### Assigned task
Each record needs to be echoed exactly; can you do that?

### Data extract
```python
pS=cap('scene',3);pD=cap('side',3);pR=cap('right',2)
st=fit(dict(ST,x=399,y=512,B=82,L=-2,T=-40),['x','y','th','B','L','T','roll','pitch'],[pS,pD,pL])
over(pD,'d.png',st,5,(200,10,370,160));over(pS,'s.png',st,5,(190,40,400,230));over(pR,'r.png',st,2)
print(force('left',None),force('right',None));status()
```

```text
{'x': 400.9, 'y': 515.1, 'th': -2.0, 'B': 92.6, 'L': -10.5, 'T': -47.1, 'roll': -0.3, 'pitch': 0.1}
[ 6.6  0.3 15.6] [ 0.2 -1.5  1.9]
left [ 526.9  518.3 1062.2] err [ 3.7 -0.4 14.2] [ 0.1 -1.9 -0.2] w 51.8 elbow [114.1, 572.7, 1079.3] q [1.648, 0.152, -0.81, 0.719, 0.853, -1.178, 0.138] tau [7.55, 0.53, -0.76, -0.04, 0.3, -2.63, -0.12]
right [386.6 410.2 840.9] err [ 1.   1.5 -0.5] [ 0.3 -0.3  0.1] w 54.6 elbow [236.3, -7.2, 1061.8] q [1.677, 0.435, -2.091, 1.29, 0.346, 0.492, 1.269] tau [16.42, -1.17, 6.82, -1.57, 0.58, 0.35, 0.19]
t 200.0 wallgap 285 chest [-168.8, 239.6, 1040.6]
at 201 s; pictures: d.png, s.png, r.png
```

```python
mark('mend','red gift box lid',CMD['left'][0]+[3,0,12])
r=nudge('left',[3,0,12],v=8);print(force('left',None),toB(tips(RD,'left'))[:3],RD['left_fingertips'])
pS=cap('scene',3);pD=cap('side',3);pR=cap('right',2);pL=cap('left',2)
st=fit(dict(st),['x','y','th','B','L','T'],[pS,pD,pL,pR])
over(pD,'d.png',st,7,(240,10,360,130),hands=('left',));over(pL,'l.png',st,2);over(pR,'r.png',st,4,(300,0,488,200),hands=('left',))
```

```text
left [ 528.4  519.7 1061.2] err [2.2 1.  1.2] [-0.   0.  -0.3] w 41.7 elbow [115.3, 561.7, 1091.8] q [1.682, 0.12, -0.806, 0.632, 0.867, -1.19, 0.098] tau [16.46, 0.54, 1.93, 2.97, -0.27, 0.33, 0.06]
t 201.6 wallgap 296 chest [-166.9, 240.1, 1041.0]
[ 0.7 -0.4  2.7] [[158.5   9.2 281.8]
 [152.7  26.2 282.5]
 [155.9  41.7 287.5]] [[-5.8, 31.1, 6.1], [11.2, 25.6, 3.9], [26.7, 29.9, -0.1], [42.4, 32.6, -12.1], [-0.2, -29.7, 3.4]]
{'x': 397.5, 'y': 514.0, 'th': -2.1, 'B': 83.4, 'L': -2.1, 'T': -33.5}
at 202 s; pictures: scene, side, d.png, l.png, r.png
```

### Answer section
```python
pS=cap('scene',3);pD=cap('side',3);pR=cap('right',2)
st=fit(dict(ST,x=399,y=512,B=82,L=-2,T=-40),['x','y','th','B','L','T','roll','pitch'],[pS,pD,pL])
over(pD,'d.png',st,5,(200,10,370,160));over(pS,'s.png',st,5,(190,40,400,230));over(pR,'r.png',st,2)
print(force('left',None),force('right',None));status()
```

```text
{'x': 400.9, 'y': 515.1, 'th': -2.0, 'B': 92.6, 'L': -10.5, 'T': -47.1, 'roll': -0.3, 'pitch': 0.1}
[ 6.6  0.3 15.6] [ 0.2 -1.5  1.9]
left [ 526.9  518.3 1062.2] err [ 3.7 -0.4 14.2] [ 0.1 -1.9 -0.2] w 51.8 elbow [114.1, 572.7, 1079.3] q [1.648, 0.152, -0.81, 0.719, 0.853, -1.178, 0.138] tau [7.55, 0.53, -0.76, -0.04, 0.3, -2.63, -0.12]
right [386.6 410.2 840.9] err [ 1.   1.5 -0.5] [ 0.3 -0.3  0.1] w 54.6 elbow [236.3, -7.2, 1061.8] q [1.677, 0.435, -2.091, 1.29, 0.346, 0.492, 1.269] tau [16.42, -1.17, 6.82, -1.57, 0.58, 0.35, 0.19]
t 200.0 wallgap 285 chest [-168.8, 239.6, 1040.6]
at 201 s; pictures: d.png, s.png, r.png
```

```python
mark('mend','red gift box lid',CMD['left'][0]+[3,0,12])
r=nudge('left',[3,0,12],v=8);print(force('left',None),toB(tips(RD,'left'))[:3],RD['left_fingertips'])
pS=cap('scene',3);pD=cap('side',3);pR=cap('right',2);pL=cap('left',2)
st=fit(dict(st),['x','y','th','B','L','T'],[pS,pD,pL,pR])
over(pD,'d.png',st,7,(240,10,360,130),hands=('left',));over(pL,'l.png',st,2);over(pR,'r.png',st,4,(300,0,488,200),hands=('left',))
```

```text
left [ 528.4  519.7 1061.2] err [2.2 1.  1.2] [-0.   0.  -0.3] w 41.7 elbow [115.3, 561.7, 1091.8] q [1.682, 0.12, -0.806, 0.632, 0.867, -1.19, 0.098] tau [16.46, 0.54, 1.93, 2.97, -0.27, 0.33, 0.06]
t 201.6 wallgap 296 chest [-166.9, 240.1, 1041.0]
[ 0.7 -0.4  2.7] [[158.5   9.2 281.8]
 [152.7  26.2 282.5]
 [155.9  41.7 287.5]] [[-5.8, 31.1, 6.1], [11.2, 25.6, 3.9], [26.7, 29.9, -0.1], [42.4, 32.6, -12.1], [-0.2, -29.7, 3.4]]
{'x': 397.5, 'y': 514.0, 'th': -2.1, 'B': 83.4, 'L': -2.1, 'T': -33.5}
at 202 s; pictures: scene, side, d.png, l.png, r.png
```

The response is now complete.